West Indies won by 222 runs thanks mainly to Gibbs, making his first Test appearance in Australia, and Valentine. Most of the Australian batsmen struggled throughout the game against the spin this pair imparted.
Sobers was in magnificent form with the bat on the first day. Although moving slowly to 80, he launched a tremendous attack on the Australians when the new ball was taken after tea and scored 72 in as many minutes.
Australia, replying to the West Indies total of 339, lost Simpson and Harvey cheaply to Hall and, despite a good innings by O'Neill, collapsed early on the third day, three wickets falling to Gibbs in four balls.
West Indies, leading by 137, began their second innings badly, Hunte, Kanhai and Sobers leaving to Davidson for 22, but Worrell and Smith restored the position with a delightful fourth-wicket century partnership in sixty-seven minutes.
The Australian attack, weakened by the absence of Davidson (strained leg muscle) and Meckiff (back injury) on the fourth day, suffered at the hands of the later West Indies batsmen, especially Alexander, who hit a chanceless century -- his first in Test cricket -- with powerful pulls and drives.

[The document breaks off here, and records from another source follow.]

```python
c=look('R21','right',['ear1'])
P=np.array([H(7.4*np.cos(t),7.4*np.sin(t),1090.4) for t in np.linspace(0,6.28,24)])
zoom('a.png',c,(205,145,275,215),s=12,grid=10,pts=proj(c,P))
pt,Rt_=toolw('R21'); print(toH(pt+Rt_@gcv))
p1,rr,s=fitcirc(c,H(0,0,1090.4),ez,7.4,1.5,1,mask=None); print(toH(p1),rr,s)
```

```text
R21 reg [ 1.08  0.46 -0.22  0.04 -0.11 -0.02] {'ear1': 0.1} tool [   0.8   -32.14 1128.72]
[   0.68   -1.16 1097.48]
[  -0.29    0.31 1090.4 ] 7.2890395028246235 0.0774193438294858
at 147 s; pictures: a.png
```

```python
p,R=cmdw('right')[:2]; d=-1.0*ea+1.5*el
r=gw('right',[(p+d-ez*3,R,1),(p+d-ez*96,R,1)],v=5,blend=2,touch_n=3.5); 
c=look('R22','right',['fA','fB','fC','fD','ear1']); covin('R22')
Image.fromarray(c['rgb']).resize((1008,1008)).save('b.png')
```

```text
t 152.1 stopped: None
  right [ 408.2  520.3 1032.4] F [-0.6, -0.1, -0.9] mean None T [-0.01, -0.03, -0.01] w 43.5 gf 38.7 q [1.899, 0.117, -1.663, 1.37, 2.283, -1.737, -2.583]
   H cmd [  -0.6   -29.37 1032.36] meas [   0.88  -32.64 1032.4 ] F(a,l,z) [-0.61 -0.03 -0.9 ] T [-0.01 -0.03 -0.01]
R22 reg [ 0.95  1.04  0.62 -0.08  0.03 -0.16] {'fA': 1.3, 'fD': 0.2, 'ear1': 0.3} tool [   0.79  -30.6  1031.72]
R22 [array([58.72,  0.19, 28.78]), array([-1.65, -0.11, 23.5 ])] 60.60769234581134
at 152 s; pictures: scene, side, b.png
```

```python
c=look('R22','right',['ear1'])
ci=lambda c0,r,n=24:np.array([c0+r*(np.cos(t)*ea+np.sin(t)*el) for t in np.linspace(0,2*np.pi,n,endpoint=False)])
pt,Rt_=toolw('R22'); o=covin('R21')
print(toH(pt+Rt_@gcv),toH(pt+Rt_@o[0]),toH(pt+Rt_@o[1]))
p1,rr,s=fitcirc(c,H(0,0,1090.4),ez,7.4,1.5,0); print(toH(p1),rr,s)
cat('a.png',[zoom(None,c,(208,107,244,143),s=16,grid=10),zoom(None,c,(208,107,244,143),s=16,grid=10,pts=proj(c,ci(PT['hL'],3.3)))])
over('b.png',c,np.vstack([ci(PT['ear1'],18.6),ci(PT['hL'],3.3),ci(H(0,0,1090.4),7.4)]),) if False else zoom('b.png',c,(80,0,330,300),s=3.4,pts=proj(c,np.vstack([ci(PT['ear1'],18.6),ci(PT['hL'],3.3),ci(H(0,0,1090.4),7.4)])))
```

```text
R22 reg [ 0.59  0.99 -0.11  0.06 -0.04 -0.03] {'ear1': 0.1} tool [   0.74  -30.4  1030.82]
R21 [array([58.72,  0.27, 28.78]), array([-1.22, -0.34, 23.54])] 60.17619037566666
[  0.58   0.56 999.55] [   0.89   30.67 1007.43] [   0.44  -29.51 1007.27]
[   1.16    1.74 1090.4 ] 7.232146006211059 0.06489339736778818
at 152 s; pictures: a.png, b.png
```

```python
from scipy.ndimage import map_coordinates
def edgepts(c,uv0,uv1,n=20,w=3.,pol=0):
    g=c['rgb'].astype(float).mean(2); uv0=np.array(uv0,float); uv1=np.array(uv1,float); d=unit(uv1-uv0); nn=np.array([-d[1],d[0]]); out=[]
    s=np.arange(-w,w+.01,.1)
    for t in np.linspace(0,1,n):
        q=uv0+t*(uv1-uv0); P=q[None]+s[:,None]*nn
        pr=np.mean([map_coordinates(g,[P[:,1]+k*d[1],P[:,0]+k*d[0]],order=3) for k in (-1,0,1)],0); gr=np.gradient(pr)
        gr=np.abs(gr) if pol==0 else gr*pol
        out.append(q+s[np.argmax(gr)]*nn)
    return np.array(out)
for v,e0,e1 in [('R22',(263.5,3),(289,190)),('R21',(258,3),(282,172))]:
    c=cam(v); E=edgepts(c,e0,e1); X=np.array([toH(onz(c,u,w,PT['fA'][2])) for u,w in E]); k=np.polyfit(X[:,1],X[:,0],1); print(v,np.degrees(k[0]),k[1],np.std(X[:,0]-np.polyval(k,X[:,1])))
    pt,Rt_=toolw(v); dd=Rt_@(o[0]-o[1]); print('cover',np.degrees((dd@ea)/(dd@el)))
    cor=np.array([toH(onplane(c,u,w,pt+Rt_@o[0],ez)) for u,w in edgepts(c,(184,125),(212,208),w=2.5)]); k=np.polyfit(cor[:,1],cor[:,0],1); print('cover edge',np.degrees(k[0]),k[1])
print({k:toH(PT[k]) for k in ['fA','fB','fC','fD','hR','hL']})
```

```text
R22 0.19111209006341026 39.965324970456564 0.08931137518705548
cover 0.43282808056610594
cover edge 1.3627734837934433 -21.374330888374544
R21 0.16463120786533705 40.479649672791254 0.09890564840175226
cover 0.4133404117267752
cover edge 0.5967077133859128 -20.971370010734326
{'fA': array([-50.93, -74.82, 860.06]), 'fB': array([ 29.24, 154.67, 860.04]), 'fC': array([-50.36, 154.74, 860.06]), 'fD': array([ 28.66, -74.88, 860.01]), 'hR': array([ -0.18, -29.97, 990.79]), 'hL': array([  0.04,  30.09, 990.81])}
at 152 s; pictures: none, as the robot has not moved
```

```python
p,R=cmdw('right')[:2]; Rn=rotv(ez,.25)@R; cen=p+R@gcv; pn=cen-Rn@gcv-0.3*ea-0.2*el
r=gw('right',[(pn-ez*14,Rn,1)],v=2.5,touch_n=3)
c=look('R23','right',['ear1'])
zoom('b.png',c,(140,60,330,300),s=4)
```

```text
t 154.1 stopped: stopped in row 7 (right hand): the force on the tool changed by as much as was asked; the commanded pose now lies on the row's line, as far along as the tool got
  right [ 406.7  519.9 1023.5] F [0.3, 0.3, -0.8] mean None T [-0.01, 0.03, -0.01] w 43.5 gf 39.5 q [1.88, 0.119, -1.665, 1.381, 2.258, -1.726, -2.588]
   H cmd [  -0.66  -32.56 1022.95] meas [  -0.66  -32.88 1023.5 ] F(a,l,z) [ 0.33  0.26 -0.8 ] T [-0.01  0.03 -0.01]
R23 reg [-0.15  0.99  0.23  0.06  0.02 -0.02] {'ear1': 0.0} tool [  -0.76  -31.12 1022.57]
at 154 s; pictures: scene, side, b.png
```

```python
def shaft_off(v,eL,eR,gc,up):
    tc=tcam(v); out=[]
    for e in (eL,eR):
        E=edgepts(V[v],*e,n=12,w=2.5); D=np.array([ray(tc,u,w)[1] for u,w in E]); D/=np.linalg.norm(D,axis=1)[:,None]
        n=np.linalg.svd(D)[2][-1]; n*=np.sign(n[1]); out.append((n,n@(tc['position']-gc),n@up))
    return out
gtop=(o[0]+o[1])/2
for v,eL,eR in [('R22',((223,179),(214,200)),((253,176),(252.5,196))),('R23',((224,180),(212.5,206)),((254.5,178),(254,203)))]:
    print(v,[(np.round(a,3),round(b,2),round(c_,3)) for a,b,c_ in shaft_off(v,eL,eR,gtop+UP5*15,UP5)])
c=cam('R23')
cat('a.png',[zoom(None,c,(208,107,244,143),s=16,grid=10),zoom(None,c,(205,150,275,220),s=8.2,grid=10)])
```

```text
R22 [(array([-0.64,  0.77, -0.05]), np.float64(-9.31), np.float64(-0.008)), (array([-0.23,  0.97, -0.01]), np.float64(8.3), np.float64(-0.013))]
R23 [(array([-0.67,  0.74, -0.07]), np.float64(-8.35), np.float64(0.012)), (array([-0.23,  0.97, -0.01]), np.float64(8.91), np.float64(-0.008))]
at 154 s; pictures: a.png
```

Australia were left the mammoth task of scoring 464 to win but the batting by Harvey and O'Neill made a revival possible. Gibbs, however, dispelled their hopes on the fifth morning by taking four wickets for two runs in a spell of 27 balls. As in their first innings, the Australian batsmen completely failed to counter the spin bowlers on a helpful pitch, and the last eight wickets fell for the addition of 59 runs during the last day.